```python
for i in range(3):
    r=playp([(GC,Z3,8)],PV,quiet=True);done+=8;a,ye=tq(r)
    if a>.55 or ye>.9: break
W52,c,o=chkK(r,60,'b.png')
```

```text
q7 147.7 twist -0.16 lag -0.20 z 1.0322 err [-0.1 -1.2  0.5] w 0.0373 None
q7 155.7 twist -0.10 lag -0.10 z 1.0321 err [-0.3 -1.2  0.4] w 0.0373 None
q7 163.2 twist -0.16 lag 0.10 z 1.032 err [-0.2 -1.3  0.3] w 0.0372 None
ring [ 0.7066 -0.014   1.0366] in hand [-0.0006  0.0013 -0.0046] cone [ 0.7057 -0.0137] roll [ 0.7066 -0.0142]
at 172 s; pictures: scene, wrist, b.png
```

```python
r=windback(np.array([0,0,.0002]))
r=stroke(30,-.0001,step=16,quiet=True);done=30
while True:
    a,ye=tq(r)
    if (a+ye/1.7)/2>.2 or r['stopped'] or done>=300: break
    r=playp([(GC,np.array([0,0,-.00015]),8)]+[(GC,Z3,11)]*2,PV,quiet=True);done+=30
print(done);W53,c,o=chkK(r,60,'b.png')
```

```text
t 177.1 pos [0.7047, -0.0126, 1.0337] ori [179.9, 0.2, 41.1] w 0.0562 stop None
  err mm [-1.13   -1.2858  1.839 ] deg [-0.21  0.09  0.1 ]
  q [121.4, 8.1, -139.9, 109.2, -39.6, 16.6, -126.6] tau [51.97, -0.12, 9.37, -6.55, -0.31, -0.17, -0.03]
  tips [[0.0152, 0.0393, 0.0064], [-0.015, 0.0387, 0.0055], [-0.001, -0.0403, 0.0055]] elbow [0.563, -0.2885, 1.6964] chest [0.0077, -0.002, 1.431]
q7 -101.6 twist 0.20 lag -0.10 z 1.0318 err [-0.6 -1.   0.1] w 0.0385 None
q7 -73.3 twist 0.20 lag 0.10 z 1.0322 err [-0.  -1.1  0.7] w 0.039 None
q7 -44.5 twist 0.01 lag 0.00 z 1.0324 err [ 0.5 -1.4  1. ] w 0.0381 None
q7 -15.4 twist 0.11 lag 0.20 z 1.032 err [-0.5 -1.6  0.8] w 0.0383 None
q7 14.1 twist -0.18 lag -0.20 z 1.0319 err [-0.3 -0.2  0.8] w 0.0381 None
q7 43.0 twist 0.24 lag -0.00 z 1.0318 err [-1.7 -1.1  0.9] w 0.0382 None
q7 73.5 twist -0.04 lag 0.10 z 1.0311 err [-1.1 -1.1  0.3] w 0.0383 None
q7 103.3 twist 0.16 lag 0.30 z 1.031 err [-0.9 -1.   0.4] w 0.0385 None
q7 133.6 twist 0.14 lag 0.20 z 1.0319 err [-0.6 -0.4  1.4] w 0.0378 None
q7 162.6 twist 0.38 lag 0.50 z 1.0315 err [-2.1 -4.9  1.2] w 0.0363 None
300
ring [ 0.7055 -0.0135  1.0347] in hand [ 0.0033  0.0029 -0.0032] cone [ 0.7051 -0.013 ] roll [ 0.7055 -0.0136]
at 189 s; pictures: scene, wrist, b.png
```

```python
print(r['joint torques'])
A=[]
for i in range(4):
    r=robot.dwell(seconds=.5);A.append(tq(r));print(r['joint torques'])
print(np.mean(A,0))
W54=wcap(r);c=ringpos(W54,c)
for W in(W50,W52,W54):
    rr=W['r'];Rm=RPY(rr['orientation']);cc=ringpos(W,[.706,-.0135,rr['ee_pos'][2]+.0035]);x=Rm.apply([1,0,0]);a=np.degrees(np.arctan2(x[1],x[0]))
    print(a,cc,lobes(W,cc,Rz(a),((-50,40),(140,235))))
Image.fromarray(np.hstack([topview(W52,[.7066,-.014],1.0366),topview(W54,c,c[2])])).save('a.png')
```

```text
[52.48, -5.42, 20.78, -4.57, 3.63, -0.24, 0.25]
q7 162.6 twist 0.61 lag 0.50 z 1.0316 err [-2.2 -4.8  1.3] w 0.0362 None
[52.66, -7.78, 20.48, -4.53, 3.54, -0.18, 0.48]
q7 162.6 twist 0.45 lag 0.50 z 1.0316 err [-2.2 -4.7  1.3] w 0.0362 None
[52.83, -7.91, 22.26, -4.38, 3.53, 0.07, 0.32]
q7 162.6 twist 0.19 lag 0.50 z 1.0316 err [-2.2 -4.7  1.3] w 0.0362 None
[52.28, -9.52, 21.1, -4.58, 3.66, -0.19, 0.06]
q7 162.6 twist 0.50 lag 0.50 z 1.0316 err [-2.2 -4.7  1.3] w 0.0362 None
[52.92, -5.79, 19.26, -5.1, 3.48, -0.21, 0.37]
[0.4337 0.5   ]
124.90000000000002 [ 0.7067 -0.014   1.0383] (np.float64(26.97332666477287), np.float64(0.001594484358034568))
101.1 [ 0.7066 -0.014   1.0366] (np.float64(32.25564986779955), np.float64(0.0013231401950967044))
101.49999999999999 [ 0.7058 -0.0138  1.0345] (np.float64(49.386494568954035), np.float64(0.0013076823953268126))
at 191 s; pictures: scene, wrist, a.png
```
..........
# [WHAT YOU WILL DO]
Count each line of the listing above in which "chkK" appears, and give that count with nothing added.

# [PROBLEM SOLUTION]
2